Além de sustento, o babaçu é identidade. E por isso, a resistência das mulheres nos babaçuais é também luta pelo território, água, floresta e vida. Muitas dessas palmeiras estão em terras privadas, onde fazendeiros impõem restrições. “Eles colocam cercas até elétricas, em torno das áreas onde estão essas árvores para nos impedir de coletar do coco”.
Como forma de impedir a livre circulação das quebradeiras em suas terras, muitos criadores de gado também transformam babaçuais em áreas em pastos. “Isso chega a ser criminoso. Devastam toda a natureza e destroem, enquanto nós queremos preservar e cuidar”, reforça a representante da associação.
Elas conhecem o tempo do fruto. O cacho com os cocos leva 9 meses para cair. E, para respeitar esse processo, a quebra do coco é manual. “O uso das máquinas pode acelerar esse ciclo e isso prejudicaria nossa relação sustentável com os babaçuais”.
Klésia ressalta que é por isso que elas insistem em ficar, em replantar, em ensinar às jovens o valor do babaçu. “Queremos que essa tradição tão importante não acabe. Queremos que nossas meninas mais jovens possam viver no território com uma vida digna, a partir do babaçu”.

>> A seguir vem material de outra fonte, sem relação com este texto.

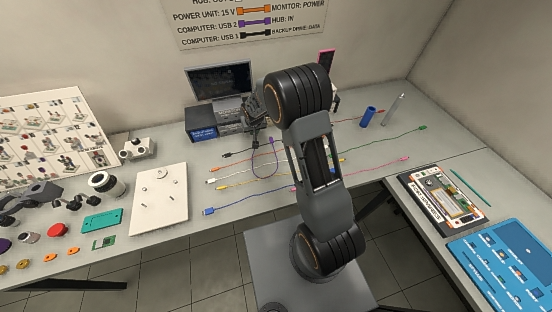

sxA Associação das Quebradeiras de Coco do Baixo Parnaíba faz parte do Movimento Interestadual das Quebradeiras de Coco Babaçu (MIQCB), que apoia o trabalho e as ações de mais de 300 mil quebradeiras de todo o norte e nordeste.

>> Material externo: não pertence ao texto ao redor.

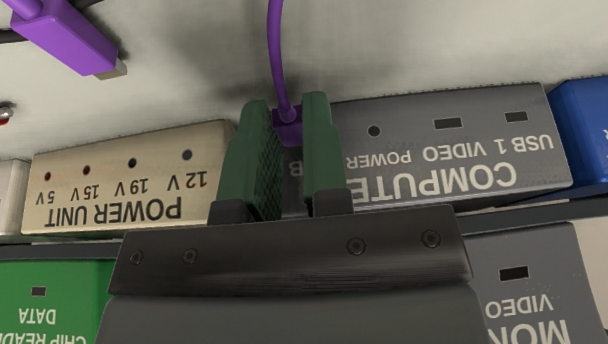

Como principal fruto coletivo, a luta das integrantes do MIQCB virou lei. Em 2022 foi aprovada a Lei Babaçu Livre. Um marco legal que garante o acesso das comunidades tradicionais aos babaçuais em áreas públicas e privadas, fruto de anos de mobilização em parceria. Ela também proíbe a derrubada de palmeiras.
Além do livre acesso aos babaçuais, a lei inclui recomendações para o cuidado com as “mães palmeiras”, como a proibição do uso de agrotóxicos nos babaçuais ou outros danos, como corte do cacho, derrubadas desordenadas, queimadas ou cultivos de plantações que tragam algum prejuízo para o desenvolvimento.
O babaçu que se fortalece com parcerias
O desafio ainda é grande para implementar, de fato, a Lei do Babaçu Livre. Mas elas seguem organizadas em defesa da produção agroecológica e do meio ambiente. “A gente não vai desistir de combater o avanço do agronegócio e resistir contra as cercas que tentam nos limitar”.

Foto: Acervo AMTCOB
Com o apoio do Fundo Brasil de Direitos Humanos, a Associação das Mulheres Quebradeiras de Coco de Babaçu do Baixo Parnaíba já realizou formações para defensoras de direitos humanos, capacitação de lideranças, oficinas sobre produtos do babaçu, debates para ampliar a consciência sobre direitos e painéis sobre Justiça Climática e os efeitos das mudanças do clima na região.
Mais de 160 mulheres ribeirinhas, indígenas e quilombolas participaram das ações. Cerca de 450 foram impactadas indiretamente nos municípios de quebradeiras de coco babaçu nos municípios de São João do Arraial, Luzilândia, Madeiro, Joca Marques, Esperantina, morro do Chapéu, Antônio Almeida, Elizeu Martins e Cristino Castro, situados no norte e sul do estado do Piauí.
“A parceria com o Fundo Brasil tem feito a diferença na vida das mulheres. Com as formações, passamos a nos enxergar como sujeitas de direito, a nos reconhecer como quebradeiras com orgulho e potência. Estamos mais fortalecidas, preparadas e conscientes para defender o babaçu e os nossos direitos”, finaliza Klésia Lima.